Celtics assistant coach Jerome Allen accompanies Morris to chapel after each pregame workout, roughly one hour before tip-off. Whether it’s a home game or on the road – where every NBA team has its own chapel available before games – Morris and Allen make time to clear their minds of basketball and focus on their faith.

“With Marcus, we would talk about it. We talked about it all the time,” Allen said. “We just started going to chapel together since he came here. At the beginning of the season, we’d pray about the upcoming season, its challenges and health. We’d lock arms, and that’s his (doing). I’m just glad that I’ve been able to sit next to him in that space, as well. Probably more so than anything I can show him strategically on a computer about angles, how to attack, where to be on help-side defense.

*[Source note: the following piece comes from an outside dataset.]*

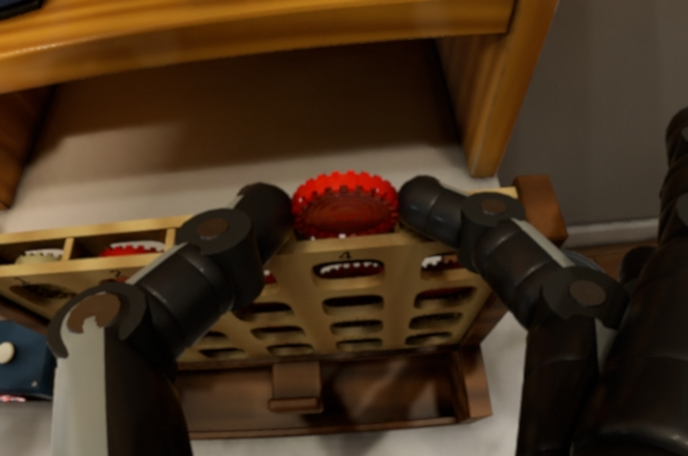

“That’s really the most important thing, and he gets a chance to see me and my imperfections, but still holding onto what’s at the center of my life.”

Allen has seen players like Morris struggle day-to-day throughout his playing and coaching career. For the North Philly native who’s known the Celtics forward since Morris’ teenage years, Allen has been instrumental in helping Morris find peace throughout the past two seasons.

“I’ve been doing it for a while (going to chapel) but I think ever since I’ve been on the team, Jerome helped me even expand it a lot more,” Morris said. “He stays on me about going. He tries to push me in that direction with my family and things like that. You know, God puts certain people in your life for reasons. I feel like that was a reason for having him in my life. I could have played for any team, he could have been on any team and we end up on the same team. It’s a blessing.”

Allen also commends Brad Stevens and the Celtics organization for understanding the importance of players’ well-being.

“If you ask these guys, I think sometimes they see us too much, but the season is long and because of that we’re in a bunch of intimate settings with each other so we get to see the good and the bad about one another,” Allen said. “At every human being’s core there’s some element of goodness, I truly believe. The things that deter them or stop them from being who they are, I think before we start to label them, we need to try to have a better understanding as to why those things are the case.

“It could be they had previous traumatic experiences, it could be genetics, it could be trauma that hasn’t been addressed or it could be their whole sense of normalcy because of their upbringing. Who knows? But I think we need to do a better job of just trying to understand the cognition behind certain behaviors.”

Morris and Allen have shared numerous conversations about their respective struggles. Success on the basketball court has certainly helped smooth things over.

Morris is averaging career-bests in nearly every statistical category this season, including points (14.2), field-goal percentage (45.6), and rebounds (6.2). However, off the court, a life-changing (and jersey-changing) event gave Morris a new outlook on life.

The birth of his son, Marcus Morris Jr., is a day Morris will never forget. It inspired him to add the suffix ‘Sr.’ to the back of his uniform.

 “It was special for me, just the process of going through nine months with my girl,” Morris said. “Finally (seeing) him and to know that I have a child to raise was different (but) probably the best feeling in the world.”

Morris never met his father. Morris’ grandmother helped his mother, Thomasine “Angel” Morris, raise him and the rest of his siblings in the troubled area of North Philadelphia until Morris eventually reached the NBA and was able to support himself.

It was no coincidence that the first thing Morris did with his first NBA check was buy Angel a house and a car before purchasing one for himself. Still, for the things money can’t buy – happiness and peace – Morris knows he’s fortunate to have a support system of friends and family that give him strength and joy every day.